Ennai Urulai Kizhangu Varuval – Chettinad Spicy Potato Roast
The Chettinad Potato Roast is a perfect match of two very important things in my food experience – potatoes and aromatic balanced spices! I am a spice addict. Days when I have had long tiring experience I open my spice cupboard and stand in front of it. That is my home-grown therapy!
Hence the natural pull towards Chettinad cuisine which is spicy, aromatic and has liberal use of oil. Popular spices used are peppercorn, cinnamon, bay leaves, cardamom, nutmeg, green and red chilies, coriander, cumin, fenugreek and star anise. In the 13th century the Nattukottai Chettiars migrated to Karaikudi from the Cauvery Poompattinam, following a massive flood. The new settlement eventually became the Chettinad region (Land of the Chettiars), out of which around 75 villages still exist today.

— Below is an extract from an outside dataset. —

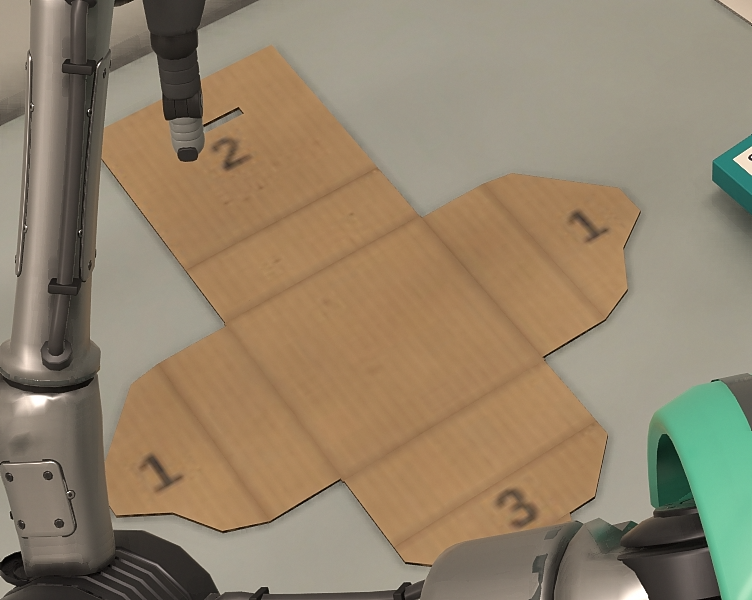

Starting as traders, the Chettiar’s travels took them to various places in South East. And thank god for it because with them came about the Chettinad cuisine which marries their coastal memories with adapting to a dry-arid region!

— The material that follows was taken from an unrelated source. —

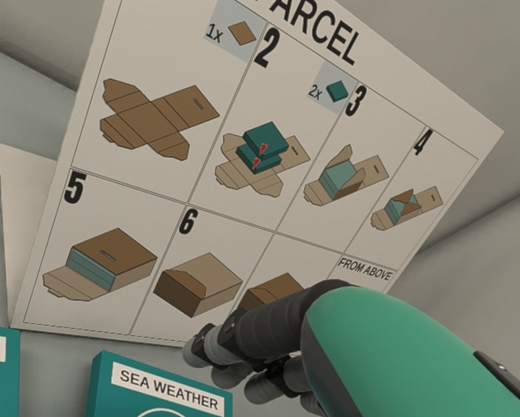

Varuval is a common Chettinad way of cooking – which is basically a dry dish, fried with spices and onions. The freshly ground masalas should be hand pounded on mortar and pestles to lend an earthy flavor. The dish is best made with baby potatoes and can be served as a side dish or appetizer.
They say in South India that “one is lucky to eat like a Chettiar”. So a good thing to do is to make a jar full of the spice mix and have it in your kitchen to jazz up many a dish.

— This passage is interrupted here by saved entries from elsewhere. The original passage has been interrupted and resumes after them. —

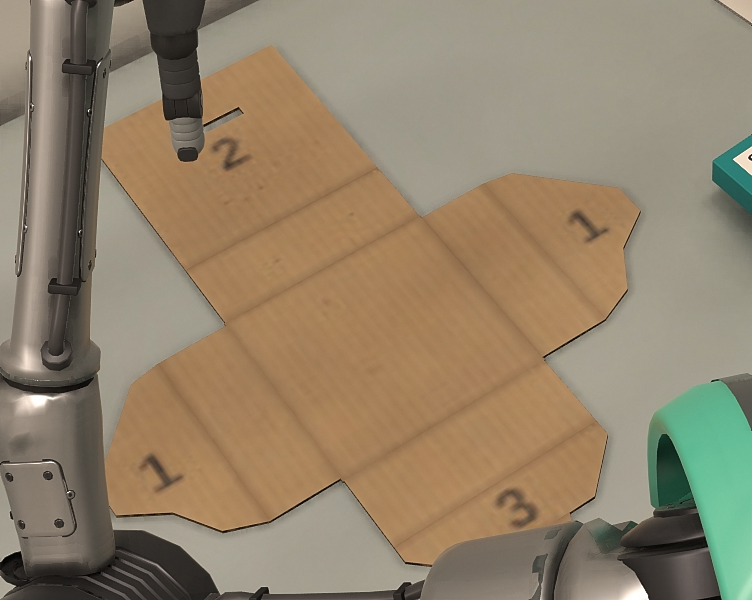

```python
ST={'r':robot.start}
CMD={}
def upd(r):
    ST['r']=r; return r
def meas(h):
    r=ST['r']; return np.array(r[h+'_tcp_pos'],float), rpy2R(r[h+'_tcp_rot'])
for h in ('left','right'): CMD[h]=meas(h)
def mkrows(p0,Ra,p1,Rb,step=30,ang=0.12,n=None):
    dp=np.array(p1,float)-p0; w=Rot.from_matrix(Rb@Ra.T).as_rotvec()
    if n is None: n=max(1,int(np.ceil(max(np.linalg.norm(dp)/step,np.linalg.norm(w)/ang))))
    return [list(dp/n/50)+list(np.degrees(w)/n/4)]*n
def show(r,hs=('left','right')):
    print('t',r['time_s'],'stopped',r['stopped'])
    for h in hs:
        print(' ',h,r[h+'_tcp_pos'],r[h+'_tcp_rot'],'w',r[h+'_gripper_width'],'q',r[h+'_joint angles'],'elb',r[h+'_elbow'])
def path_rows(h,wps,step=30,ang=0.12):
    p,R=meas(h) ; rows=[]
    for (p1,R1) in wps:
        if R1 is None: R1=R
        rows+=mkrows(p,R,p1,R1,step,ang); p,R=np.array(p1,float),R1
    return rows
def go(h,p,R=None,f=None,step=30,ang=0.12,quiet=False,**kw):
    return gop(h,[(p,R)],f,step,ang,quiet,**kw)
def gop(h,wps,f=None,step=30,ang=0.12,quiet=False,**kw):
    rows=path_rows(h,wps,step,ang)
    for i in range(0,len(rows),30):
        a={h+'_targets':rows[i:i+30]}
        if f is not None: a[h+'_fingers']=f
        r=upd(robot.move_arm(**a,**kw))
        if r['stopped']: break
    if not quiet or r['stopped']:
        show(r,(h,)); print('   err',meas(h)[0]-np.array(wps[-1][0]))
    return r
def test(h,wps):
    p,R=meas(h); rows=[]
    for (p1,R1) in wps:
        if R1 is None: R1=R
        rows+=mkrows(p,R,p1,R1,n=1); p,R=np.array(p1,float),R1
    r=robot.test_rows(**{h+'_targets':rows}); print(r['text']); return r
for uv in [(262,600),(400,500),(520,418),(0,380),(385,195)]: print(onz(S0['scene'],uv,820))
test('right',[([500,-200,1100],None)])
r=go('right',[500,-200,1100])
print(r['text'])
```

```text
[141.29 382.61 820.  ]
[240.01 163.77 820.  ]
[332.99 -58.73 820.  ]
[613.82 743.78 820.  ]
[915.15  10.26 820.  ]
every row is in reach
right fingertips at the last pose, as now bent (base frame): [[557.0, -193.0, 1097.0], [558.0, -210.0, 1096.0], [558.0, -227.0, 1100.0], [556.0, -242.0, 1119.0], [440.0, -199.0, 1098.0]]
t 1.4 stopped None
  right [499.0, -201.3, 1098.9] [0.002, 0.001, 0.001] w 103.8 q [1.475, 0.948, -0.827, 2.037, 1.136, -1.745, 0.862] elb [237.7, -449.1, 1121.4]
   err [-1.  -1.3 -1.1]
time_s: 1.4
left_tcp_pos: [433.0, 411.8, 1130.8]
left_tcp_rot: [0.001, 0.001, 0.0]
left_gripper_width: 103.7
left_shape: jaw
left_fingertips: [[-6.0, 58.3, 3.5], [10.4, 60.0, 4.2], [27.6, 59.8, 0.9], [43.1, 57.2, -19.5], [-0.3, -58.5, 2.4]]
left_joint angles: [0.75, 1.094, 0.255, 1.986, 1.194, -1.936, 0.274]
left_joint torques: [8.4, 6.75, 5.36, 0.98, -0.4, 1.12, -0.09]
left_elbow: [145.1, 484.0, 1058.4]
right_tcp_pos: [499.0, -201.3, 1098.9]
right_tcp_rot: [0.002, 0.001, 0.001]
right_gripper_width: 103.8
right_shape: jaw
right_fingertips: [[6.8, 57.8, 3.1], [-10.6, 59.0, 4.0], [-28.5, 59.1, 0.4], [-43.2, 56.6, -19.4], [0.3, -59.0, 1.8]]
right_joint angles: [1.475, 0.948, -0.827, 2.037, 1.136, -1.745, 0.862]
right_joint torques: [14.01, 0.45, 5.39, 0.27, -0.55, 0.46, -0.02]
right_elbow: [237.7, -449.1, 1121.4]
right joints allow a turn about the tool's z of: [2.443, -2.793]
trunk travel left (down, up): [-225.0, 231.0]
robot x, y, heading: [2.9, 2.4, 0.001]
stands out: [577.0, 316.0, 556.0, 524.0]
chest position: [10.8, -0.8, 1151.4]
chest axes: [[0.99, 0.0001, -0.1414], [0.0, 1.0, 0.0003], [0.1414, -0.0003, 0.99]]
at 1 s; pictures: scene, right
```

Ennai Urulai Kizhangu Varuval
Baby potatoes, boiled and peeled: ½ kilo; Coconut oil: 3-4 tbsp; Mustard seeds: ½ tsp; Urad dal: ½ tsp; Curry leaves: 2 sprigs; Medium onions, sliced fine: 2; Green chillies, chopped: 2; Ginger garlic paste: 2 tbsp; Medium tomatoes, diced: 2; Turmeric: ½ tsp; Salt to taste; Chettinad spice powder: 2 tbsp; Coriander leaves, for garnish
- Heat oil in a panand temper with mustard seeds. Once the mustard starts spluttering, add the urad dal and the curry leaves;
- Add the onions and fry till golden brown;
- Add the green chillies and the ginger garlic paste and fry till the raw smell evaporates;
- Add tomatoes and fry on a low flame till oil floats on top of the spices;
- Add in the ground masala, turmeric and salt. Toss to coat evenly;
- Add half a cup of water and cook over low flame till the sauce thickens;
- Add potatoes, increase the flame and fry until almost dry and crisp spots appear on the spuds;
- Remove from heat and serve garnished with chopped coriander leaves.
Chettinad Spice Mix
Coconut Oil: ½ tsp; Cumin seeds: 2 tsp; Peppercorns: 1 tsp; Coriander seeds : 2 tbsp; Dry red chillies : 4 to 5; Fennel seeds: 1 tbsp; Cinnamon stick : 1 inch; Curry leaves : 1 sprig; Garlic: 4 pods; Ginger (shredded): 2 tbsp; Green cardamom: 3-4 pods; Cloves: 5-6, Nutmeg: ¼ tsp; Shredded coconut – ¼ cup
- Fry the ginger, garlic and coconut in the oil;
- Dry roast spices individually;
- Mix all the ingredients and grind to a fine powder.